The modular construction is particularly convenient for assembly of the structure on site, for example as a floor or roof. Some groups of modules may be assembled together at ground level or at another convenient site such as a previously constructed floor to form a sub-structure. The size of the sub-structure depends in part on the lifting capacity of an available crane. The sub-structure is then raised into position and mounted in its permanent position on a steel frame or similar basic building structure. Subsequent sub-structures are raised one at a time and joined either to the building framework or to adjacent sub-structures or both. A suitable pattern of working might be to start from one or more corners and work towards the centre. An alternative construction procedure would be to build up the structure one module at a time. The modular structure thus facilitates assembly of the space frame.
The space frame made up of structural members is only a part of the complete space frame structure. As shown in FIGS. 1 and 3, permanent corrugated steel shuttering 41 is installed on the upper layer constituted by the structural members 15I and 15T. This shuttering is carried by the lower flanges 35I and 35T of the members 15I and 15T so that it lies within the depth of the upper structural members but the webs 30I and 30T of these members extend well above the shuttering and in particular the upper flanges 36I and the tops of webs 30I are positioned well above the shuttering.
FIG. 1 shows steel reinforcing rods 42, intended as concrete reinforcement, positioned on the shuttering across the corrugations. Rods 42 may be omitted in some installations. The reinforcement rods 42 are also well below the upper edge of the structural members 15. Further steel reinforcement 43 in the form of conventional welded mesh is positioned on the top surfaces of the structural members 15.
When the concrete has cured, the reinforced concrete adds to the strength of the upper structural members 15 of the space frame to provide an upper layer for the structure which is much stronger than the strength provided by members 15 alone. Clearly members 15I are more positively keyed to the concrete than are the members 15T, which are only keyed to the concrete at their intersections with members 15I. Therefore the concrete in the direction parallel to members 15I will contribute more to the strength of the composite structure than the concrete in the direction parallel to members 15T.
The structural members 15 are selected to give sufficient strength in the upper grid of the structure to provide a self-supporting steel space frame and to support the weight of shuttering, reinforcement, freshly poured concrete and other construction loads including the weight of operatives. In a typical case, this load requirement is about one quarter to one third of the strength required in use of the structure. The concrete after curing provides the additional strength. The embedding of the upper members 15 is particularly important because the concrete then supports these members against buckling, thereby increasing their contribution to the overall strength of the structure.

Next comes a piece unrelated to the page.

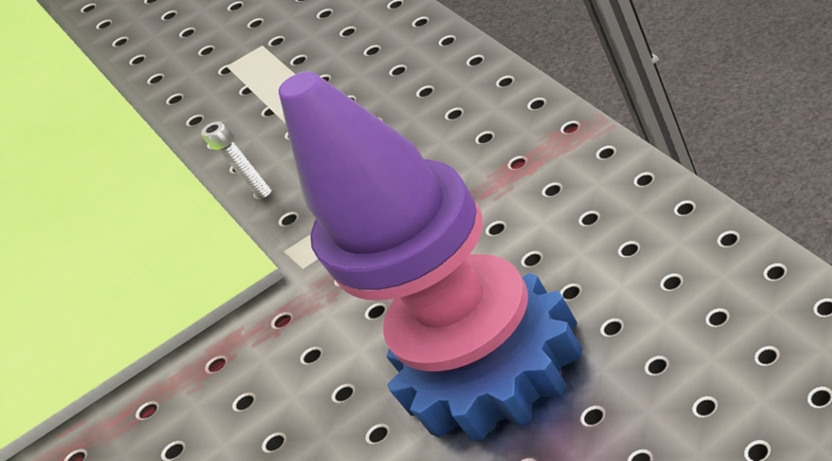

The top surface of the concrete may be used as a floor and the lower surface of the structure can be clad to provide a ceiling.
FIG. 4 illustrates diagrammatically the preferred arrangement of T-section and I-section members for an upper grid of structural members. In this example, all the members extending in one direction are of T-section and all of those extending in the direction perpendicular thereto are of I-section. Arrows indicate the longitudinal direction for the corrugations of the shuttering. FIG. 5 shows an alternative arrangement in which the T-sections around the edge of the structure or along spines joining adjacent columns which in turn support a larger floor structure are of I-section in both directions. This leaves some grid rectangles with only one T-section and thus with only one edge without a flange directed towards the rectangle. FIG. 6 shows a still further alternative in which I-sections are provided in one direction and I-sections and T-sections alternate in the direction at right angles thereto. This gives only one side of each rectangle without an inwardly directed flange for all of the rectangles. Other structures can be built up, for example by making use of inverted J-sections.

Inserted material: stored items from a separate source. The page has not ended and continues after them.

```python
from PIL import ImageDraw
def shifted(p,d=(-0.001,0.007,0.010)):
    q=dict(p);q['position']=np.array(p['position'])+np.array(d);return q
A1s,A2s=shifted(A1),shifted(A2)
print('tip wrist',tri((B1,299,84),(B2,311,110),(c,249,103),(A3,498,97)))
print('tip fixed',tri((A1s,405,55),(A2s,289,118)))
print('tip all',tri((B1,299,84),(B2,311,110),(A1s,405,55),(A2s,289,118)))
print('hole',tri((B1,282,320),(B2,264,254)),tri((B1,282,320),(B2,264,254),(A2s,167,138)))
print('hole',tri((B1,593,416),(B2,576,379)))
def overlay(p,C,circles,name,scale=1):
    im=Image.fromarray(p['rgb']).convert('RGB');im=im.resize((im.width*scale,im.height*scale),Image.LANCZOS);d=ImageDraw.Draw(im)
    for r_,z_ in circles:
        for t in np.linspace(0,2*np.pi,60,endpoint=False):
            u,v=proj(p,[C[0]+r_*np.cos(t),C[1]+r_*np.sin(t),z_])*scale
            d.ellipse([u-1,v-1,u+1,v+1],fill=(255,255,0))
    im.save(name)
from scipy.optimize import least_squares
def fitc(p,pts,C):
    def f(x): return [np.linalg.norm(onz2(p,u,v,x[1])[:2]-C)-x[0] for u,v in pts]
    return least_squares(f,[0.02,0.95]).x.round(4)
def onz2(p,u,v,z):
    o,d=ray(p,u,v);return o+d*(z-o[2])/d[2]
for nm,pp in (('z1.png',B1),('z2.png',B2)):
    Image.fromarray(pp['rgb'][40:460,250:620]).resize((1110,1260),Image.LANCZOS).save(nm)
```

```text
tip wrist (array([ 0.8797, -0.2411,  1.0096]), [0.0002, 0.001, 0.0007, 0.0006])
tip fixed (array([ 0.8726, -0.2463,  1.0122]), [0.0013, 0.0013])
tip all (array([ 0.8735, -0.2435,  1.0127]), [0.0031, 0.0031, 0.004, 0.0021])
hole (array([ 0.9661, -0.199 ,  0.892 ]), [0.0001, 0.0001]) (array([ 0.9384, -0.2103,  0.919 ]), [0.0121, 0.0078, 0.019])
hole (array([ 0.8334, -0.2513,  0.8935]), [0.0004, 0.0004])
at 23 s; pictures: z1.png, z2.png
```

Typical procedures for insertion of shuttering will now be described with reference to FIG. 7 and 8.
FIG. 7 shows two parallel I-sections 15I and the final position of a corrugated shuttering panel is also shown at 41. With T-sections, and thus no upper flanges, at the ends of the rectangle represented by the two T-sections, it is a simple matter to bend the steel shuttering sheet as shown at 41A to provide clearance for its insertion under the top flanges of the I-sections. The decking then becomes supported by the bottom flanges of the I-sections and T-sections and flattens out automatically to the position shown at 41 to be fully supported. In the case with three I-sections and only a single T-section, the width of the decking is effectively reduced by bending for insertion under the end top flange but instead of a single simple curve as shown at 41A it may be necessary to adopt an S curve or otherwise to temporarily reduce the effective width to enable the shuttering to be inserted under the top flange at the end of the shuttering. The shuttering panel can then simply be dropped down as before with the absence of a flange at the opposite end allowing ready positioning.
In FIG. 8, the shuttering is made up of three longitudinally extending elements, for example pre-cast concrete panels. Because each of these has a width much less than that of the distance between the I-sections 15I, it is a simple matter even with only one end T-section (and one end I-section) to insert the individual panels under the end I-section and lower them one at a time into position.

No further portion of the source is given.